A fine cottura, estrarre il biscuit dall’anello e far raffreddare su una griglia. Tagliare due dischi di eguale spessore.

Per lo sciroppo

100 ml d’acqua
50 g di zucchero
15 g di cacao in polvere

Portare ad ebollizione su fuoco dolce l’acqua con lo zucchero ed il cacao rimescolando con una frusta. Conservare .

Per le nocciole caramellate

200 g di nocciole
¼ di bacca di vaniglia
40 ml d’acqua
125 g di zucchero

Mettere le nocciole in forno alla temperatura di 150°C e lasciarle tostare per 15 minuti muovendole a metà cottura con un cucchiaio in legno. All’uscita dal forno, strofinare le nocciole tra le mani per eliminare la pellicola. Durante la preparazione dello zucchero, tenere le nocciole al caldo nel forno spento.
Tagliare in due la bacca di vaniglia e asportare i grani. Versare l’acqua e lo zucchero in una casseruola, aggiungere la vaniglia e i granelli e portare ad ebollizione fino a circa 120°C.Togliere la casseruola dal fuoco. Versare le nocciole nello sciroppo e rimescolare con un cucchiaio in legno fino a che lo zucchero cristallizza intorno alle nocciole. Riportare la casseruola sul fuoco medio fino alla formazione del caramello, quindi stendere le nocciole su un foglio di carta da forno, eliminare la bacca di vaniglia e far raffreddare. Conservare le nocciole in un contenitore ermetico e al momento passarle al mixer in modo da ottenere delle grosse briciole.

Per la mousse al cioccolato

3 cucchiai d’acqua
140 g di zucchero
5 tuorli
2 uova intere
300 g di cioccolato fondente al 60-70%
500 ml di panna fresca
140 g di nocciole caramellate

Portare ad ebollizione l’acqua con lo zucchero e cuocere fino alla temperatura di 121°C.Montare i tuorli con le uova intere in una ciotola versando lo sciroppo in un filo sottile.

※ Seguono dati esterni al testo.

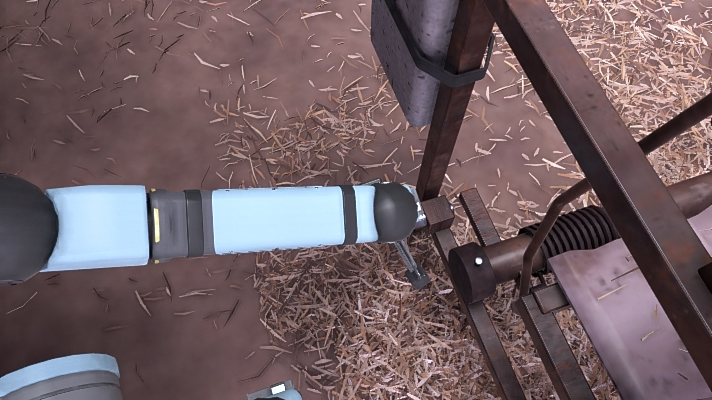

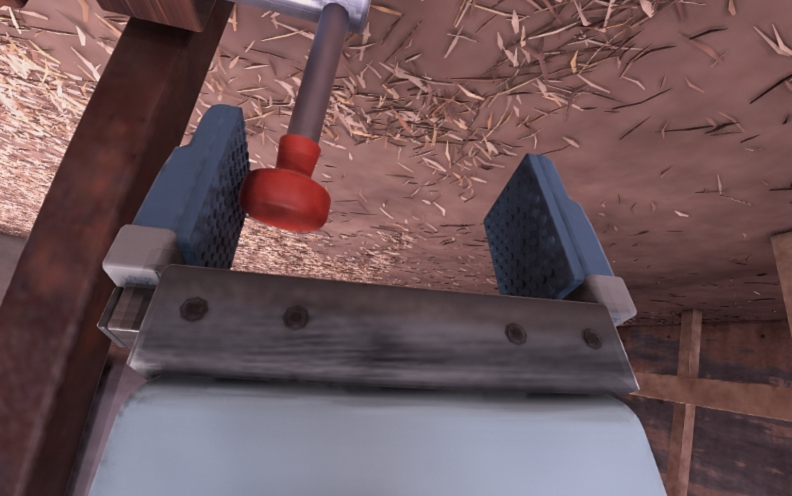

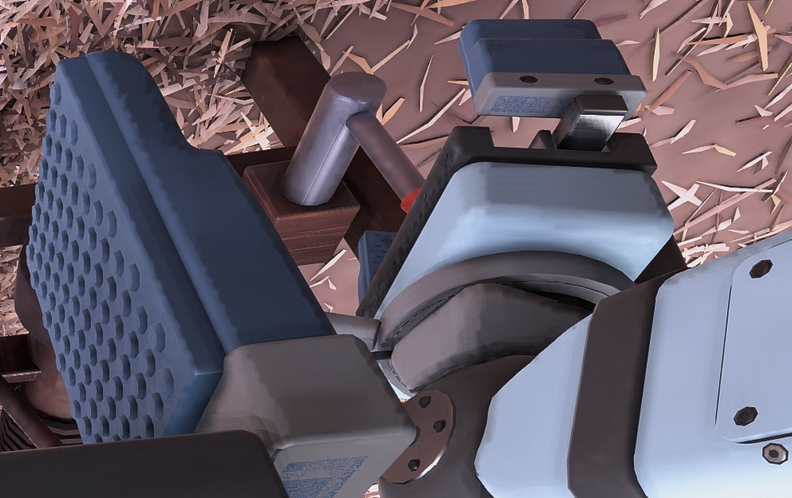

Continuare a montare finchè si forma un composto spumoso che triplica di volume e continuare finchè si abbassa di temperatura.
Tagliare il cioccolato in piccoli pezzi e farlo fondere a bagno-maria.quindi, lasciarlo raffreddare fino a raggiungere 45°C .
Montare la panna fresca. Prenderne circa ¼ e aggiungerla al cioccolato fuso per fluidificare il composto. Aggiungere la panna restante con molta attenzione e, infine, il composto di uova montate con grande attenzione.
Prendere un cerchio da pasticceria, inserirvi il primo disco di biscuit, bagnarlo con lo sciroppo, stratificarvi 70 gr di nocciole caramellate ridotte in grosse briciole e versarvi la meta’ della mousse al cioccolato . Adagiarvi il secondo disco di biscuit e ripetere le operazioni fino a concludere con la mousse al cioccolato.
Coprire con una pellicola e conservare in freezer per almeno 3 ore.

Glaçage al cioccolato

Salsa al cioccolato

25 g di cioccolato al 70%
50 ml d’acqua
15 g di zucchero
25 ml di panna fresca

Tagliare il cioccolato in piccoli pezzi e metterlo in una casseruola con l’acqua, lo zucchero e la panna. Portare a ebollizione a fuoco dolce, poi continuare la cottura finchè la salsa si addensa leggermente e vela il cucchiaio.
Conservare.

Per il nappage al cioccolato

100 g di cioccolato al 70%
80 ml di panna fresca
20 g di burro morbido
+ 110 g di salsa al cioccolato

Tagliare il cioccolato in piccoli pezzi. Portare la panna ad ebollizione.Toglierla dal fuoco ed incorporarvi un po’ di cioccolato mescolando molto lentamente con una spatola dal centro verso i bordi della ciotola. Aggiungere in piu’ riprese il restante cioccolato lavorando nel medesimo modo. Lasciar intiepidire fino a 60°C.
Quindi, aggiungete il burro morbido tagliato in piccoli pezzi mescolando il meno possibile e infine incorporare la salsa al cioccolato sempre mescolando il meno possibile.
Il glaçage si usa alla temperatura di 35-40°C. Dovendo raffreddarsi troppo, scaldarlo brevemente senza rimescolare mai.

Decorazione

Estrarre il dolce dall’anello. Poggiarlo sopra una griglia da pasticceria e versarvi il glaçage ricoprendolo completamente. Decorare con nocciole caramellate. Conservare in frigo ed estrarlo dal frigorifero 1 ora prima del servizio.